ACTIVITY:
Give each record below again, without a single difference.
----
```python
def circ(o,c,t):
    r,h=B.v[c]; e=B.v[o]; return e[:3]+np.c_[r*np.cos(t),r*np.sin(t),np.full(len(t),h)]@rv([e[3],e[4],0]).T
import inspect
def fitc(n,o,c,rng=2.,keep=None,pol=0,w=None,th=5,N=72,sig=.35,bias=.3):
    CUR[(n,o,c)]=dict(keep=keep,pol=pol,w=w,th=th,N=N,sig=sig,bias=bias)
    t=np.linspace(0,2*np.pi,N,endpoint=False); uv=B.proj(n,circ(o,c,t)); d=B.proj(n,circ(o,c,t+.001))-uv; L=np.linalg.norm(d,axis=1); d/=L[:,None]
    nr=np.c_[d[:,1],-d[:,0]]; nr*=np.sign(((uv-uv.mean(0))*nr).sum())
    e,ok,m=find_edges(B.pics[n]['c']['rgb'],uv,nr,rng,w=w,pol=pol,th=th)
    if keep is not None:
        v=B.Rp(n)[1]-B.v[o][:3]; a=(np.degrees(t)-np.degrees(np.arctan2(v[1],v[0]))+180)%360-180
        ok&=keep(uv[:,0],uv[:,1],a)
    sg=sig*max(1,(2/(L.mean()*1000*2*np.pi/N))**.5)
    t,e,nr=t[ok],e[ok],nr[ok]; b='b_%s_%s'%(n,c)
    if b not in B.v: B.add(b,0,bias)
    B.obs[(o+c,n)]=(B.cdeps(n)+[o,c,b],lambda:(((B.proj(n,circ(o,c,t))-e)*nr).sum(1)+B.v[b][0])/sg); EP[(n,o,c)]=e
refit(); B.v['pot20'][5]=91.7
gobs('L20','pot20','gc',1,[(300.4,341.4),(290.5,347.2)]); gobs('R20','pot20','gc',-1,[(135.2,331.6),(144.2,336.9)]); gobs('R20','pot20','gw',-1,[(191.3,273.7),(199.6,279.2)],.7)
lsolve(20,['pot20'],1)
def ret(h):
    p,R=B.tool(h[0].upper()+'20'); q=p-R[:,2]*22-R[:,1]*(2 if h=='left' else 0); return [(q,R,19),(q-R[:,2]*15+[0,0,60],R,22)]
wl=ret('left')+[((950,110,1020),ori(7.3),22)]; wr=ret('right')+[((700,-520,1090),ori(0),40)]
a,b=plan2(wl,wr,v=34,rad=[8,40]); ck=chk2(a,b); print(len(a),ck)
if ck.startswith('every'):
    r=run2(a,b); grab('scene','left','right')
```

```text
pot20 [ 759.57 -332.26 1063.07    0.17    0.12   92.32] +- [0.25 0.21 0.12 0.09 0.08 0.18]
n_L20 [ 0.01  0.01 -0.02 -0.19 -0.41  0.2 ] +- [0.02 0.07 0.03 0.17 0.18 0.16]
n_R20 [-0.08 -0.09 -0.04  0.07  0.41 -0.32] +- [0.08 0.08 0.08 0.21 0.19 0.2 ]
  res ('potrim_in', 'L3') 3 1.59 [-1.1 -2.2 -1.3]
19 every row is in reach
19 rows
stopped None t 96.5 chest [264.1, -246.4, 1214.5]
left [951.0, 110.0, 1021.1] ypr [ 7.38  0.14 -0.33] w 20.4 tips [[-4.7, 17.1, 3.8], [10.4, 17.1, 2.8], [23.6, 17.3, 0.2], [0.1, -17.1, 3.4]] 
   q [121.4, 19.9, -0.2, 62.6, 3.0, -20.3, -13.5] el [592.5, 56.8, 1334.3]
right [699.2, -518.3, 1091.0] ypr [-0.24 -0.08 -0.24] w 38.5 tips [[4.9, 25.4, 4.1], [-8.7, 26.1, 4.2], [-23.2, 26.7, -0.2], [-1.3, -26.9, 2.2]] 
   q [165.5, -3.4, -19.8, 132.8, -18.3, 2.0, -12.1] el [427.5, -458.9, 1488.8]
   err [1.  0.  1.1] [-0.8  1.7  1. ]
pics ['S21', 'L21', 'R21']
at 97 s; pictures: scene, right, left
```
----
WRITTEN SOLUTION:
```python
def circ(o,c,t):
    r,h=B.v[c]; e=B.v[o]; return e[:3]+np.c_[r*np.cos(t),r*np.sin(t),np.full(len(t),h)]@rv([e[3],e[4],0]).T
import inspect
def fitc(n,o,c,rng=2.,keep=None,pol=0,w=None,th=5,N=72,sig=.35,bias=.3):
    CUR[(n,o,c)]=dict(keep=keep,pol=pol,w=w,th=th,N=N,sig=sig,bias=bias)
    t=np.linspace(0,2*np.pi,N,endpoint=False); uv=B.proj(n,circ(o,c,t)); d=B.proj(n,circ(o,c,t+.001))-uv; L=np.linalg.norm(d,axis=1); d/=L[:,None]
    nr=np.c_[d[:,1],-d[:,0]]; nr*=np.sign(((uv-uv.mean(0))*nr).sum())
    e,ok,m=find_edges(B.pics[n]['c']['rgb'],uv,nr,rng,w=w,pol=pol,th=th)
    if keep is not None:
        v=B.Rp(n)[1]-B.v[o][:3]; a=(np.degrees(t)-np.degrees(np.arctan2(v[1],v[0]))+180)%360-180
        ok&=keep(uv[:,0],uv[:,1],a)
    sg=sig*max(1,(2/(L.mean()*1000*2*np.pi/N))**.5)
    t,e,nr=t[ok],e[ok],nr[ok]; b='b_%s_%s'%(n,c)
    if b not in B.v: B.add(b,0,bias)
    B.obs[(o+c,n)]=(B.cdeps(n)+[o,c,b],lambda:(((B.proj(n,circ(o,c,t))-e)*nr).sum(1)+B.v[b][0])/sg); EP[(n,o,c)]=e
refit(); B.v['pot20'][5]=91.7
gobs('L20','pot20','gc',1,[(300.4,341.4),(290.5,347.2)]); gobs('R20','pot20','gc',-1,[(135.2,331.6),(144.2,336.9)]); gobs('R20','pot20','gw',-1,[(191.3,273.7),(199.6,279.2)],.7)
lsolve(20,['pot20'],1)
def ret(h):
    p,R=B.tool(h[0].upper()+'20'); q=p-R[:,2]*22-R[:,1]*(2 if h=='left' else 0); return [(q,R,19),(q-R[:,2]*15+[0,0,60],R,22)]
wl=ret('left')+[((950,110,1020),ori(7.3),22)]; wr=ret('right')+[((700,-520,1090),ori(0),40)]
a,b=plan2(wl,wr,v=34,rad=[8,40]); ck=chk2(a,b); print(len(a),ck)
if ck.startswith('every'):
    r=run2(a,b); grab('scene','left','right')
```

```text
pot20 [ 759.57 -332.26 1063.07    0.17    0.12   92.32] +- [0.25 0.21 0.12 0.09 0.08 0.18]
n_L20 [ 0.01  0.01 -0.02 -0.19 -0.41  0.2 ] +- [0.02 0.07 0.03 0.17 0.18 0.16]
n_R20 [-0.08 -0.09 -0.04  0.07  0.41 -0.32] +- [0.08 0.08 0.08 0.21 0.19 0.2 ]
  res ('potrim_in', 'L3') 3 1.59 [-1.1 -2.2 -1.3]
19 every row is in reach
19 rows
stopped None t 96.5 chest [264.1, -246.4, 1214.5]
left [951.0, 110.0, 1021.1] ypr [ 7.38  0.14 -0.33] w 20.4 tips [[-4.7, 17.1, 3.8], [10.4, 17.1, 2.8], [23.6, 17.3, 0.2], [0.1, -17.1, 3.4]] 
   q [121.4, 19.9, -0.2, 62.6, 3.0, -20.3, -13.5] el [592.5, 56.8, 1334.3]
right [699.2, -518.3, 1091.0] ypr [-0.24 -0.08 -0.24] w 38.5 tips [[4.9, 25.4, 4.1], [-8.7, 26.1, 4.2], [-23.2, 26.7, -0.2], [-1.3, -26.9, 2.2]] 
   q [165.5, -3.4, -19.8, 132.8, -18.3, 2.0, -12.1] el [427.5, -458.9, 1488.8]
   err [1.  0.  1.1] [-0.8  1.7  1. ]
pics ['S21', 'L21', 'R21']
at 97 s; pictures: scene, right, left
```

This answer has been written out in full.